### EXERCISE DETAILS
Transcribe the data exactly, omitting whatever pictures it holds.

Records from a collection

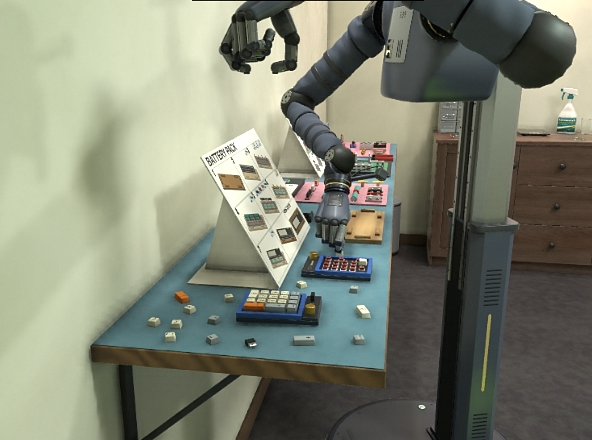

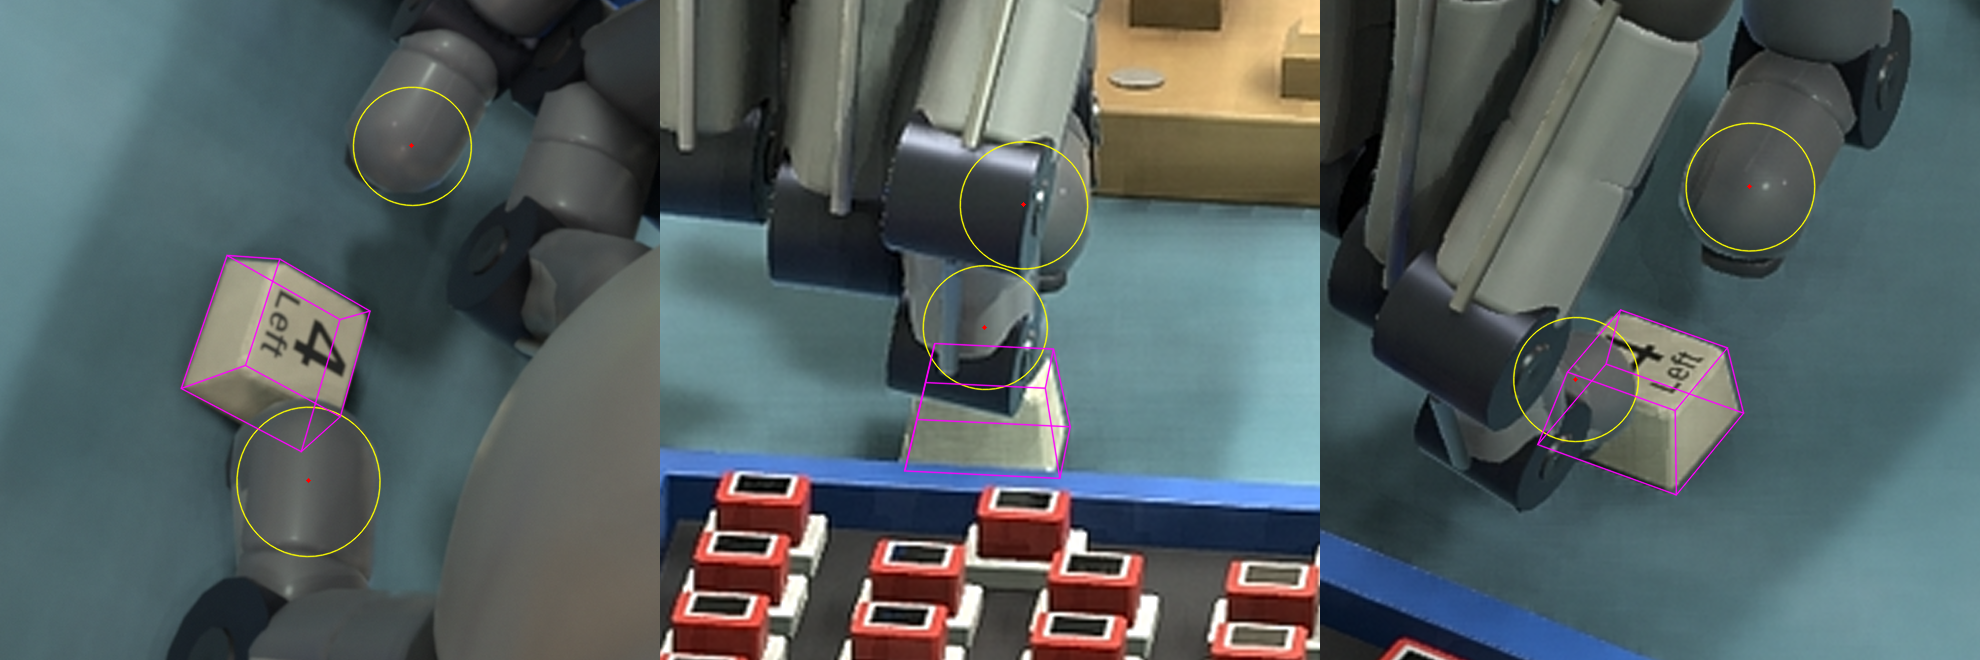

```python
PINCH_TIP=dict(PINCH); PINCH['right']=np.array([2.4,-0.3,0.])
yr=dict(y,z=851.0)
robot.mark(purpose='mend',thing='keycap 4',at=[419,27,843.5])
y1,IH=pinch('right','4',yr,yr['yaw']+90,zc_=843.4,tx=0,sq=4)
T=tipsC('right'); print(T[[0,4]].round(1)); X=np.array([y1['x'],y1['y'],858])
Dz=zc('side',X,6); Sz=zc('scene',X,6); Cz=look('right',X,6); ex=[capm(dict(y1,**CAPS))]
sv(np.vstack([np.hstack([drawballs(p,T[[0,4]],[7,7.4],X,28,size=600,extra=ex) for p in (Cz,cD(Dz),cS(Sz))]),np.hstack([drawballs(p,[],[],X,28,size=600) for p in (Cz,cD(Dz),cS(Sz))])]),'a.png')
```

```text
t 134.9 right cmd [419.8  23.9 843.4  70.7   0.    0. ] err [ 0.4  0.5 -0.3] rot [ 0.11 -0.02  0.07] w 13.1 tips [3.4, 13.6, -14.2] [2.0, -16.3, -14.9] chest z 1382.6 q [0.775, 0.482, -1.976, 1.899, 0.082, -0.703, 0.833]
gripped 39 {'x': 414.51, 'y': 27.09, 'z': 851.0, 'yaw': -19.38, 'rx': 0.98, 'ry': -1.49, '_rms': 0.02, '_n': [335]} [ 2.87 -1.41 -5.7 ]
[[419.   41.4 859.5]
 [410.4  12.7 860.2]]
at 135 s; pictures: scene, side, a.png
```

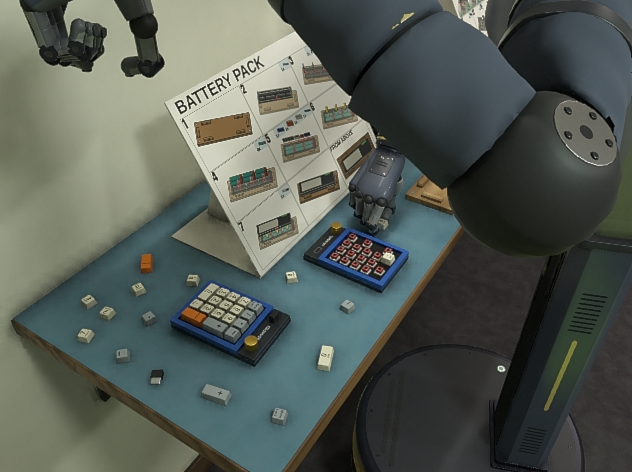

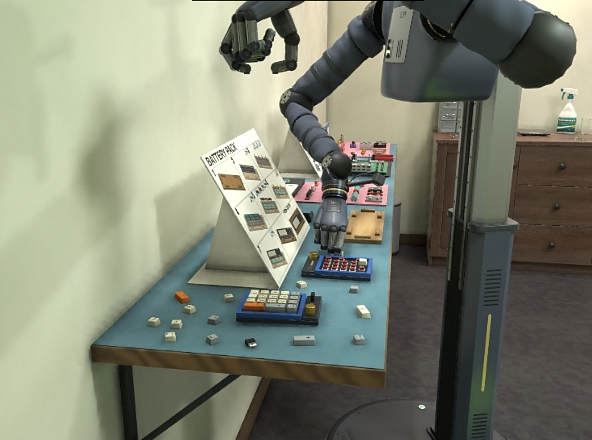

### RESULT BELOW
```python
PINCH_TIP=dict(PINCH); PINCH['right']=np.array([2.4,-0.3,0.])
yr=dict(y,z=851.0)
robot.mark(purpose='mend',thing='keycap 4',at=[419,27,843.5])
y1,IH=pinch('right','4',yr,yr['yaw']+90,zc_=843.4,tx=0,sq=4)
T=tipsC('right'); print(T[[0,4]].round(1)); X=np.array([y1['x'],y1['y'],858])
Dz=zc('side',X,6); Sz=zc('scene',X,6); Cz=look('right',X,6); ex=[capm(dict(y1,**CAPS))]
sv(np.vstack([np.hstack([drawballs(p,T[[0,4]],[7,7.4],X,28,size=600,extra=ex) for p in (Cz,cD(Dz),cS(Sz))]),np.hstack([drawballs(p,[],[],X,28,size=600) for p in (Cz,cD(Dz),cS(Sz))])]),'a.png')
```

```text
t 134.9 right cmd [419.8  23.9 843.4  70.7   0.    0. ] err [ 0.4  0.5 -0.3] rot [ 0.11 -0.02  0.07] w 13.1 tips [3.4, 13.6, -14.2] [2.0, -16.3, -14.9] chest z 1382.6 q [0.775, 0.482, -1.976, 1.899, 0.082, -0.703, 0.833]
gripped 39 {'x': 414.51, 'y': 27.09, 'z': 851.0, 'yaw': -19.38, 'rx': 0.98, 'ry': -1.49, '_rms': 0.02, '_n': [335]} [ 2.87 -1.41 -5.7 ]
[[419.   41.4 859.5]
 [410.4  12.7 860.2]]
at 135 s; pictures: scene, side, a.png
```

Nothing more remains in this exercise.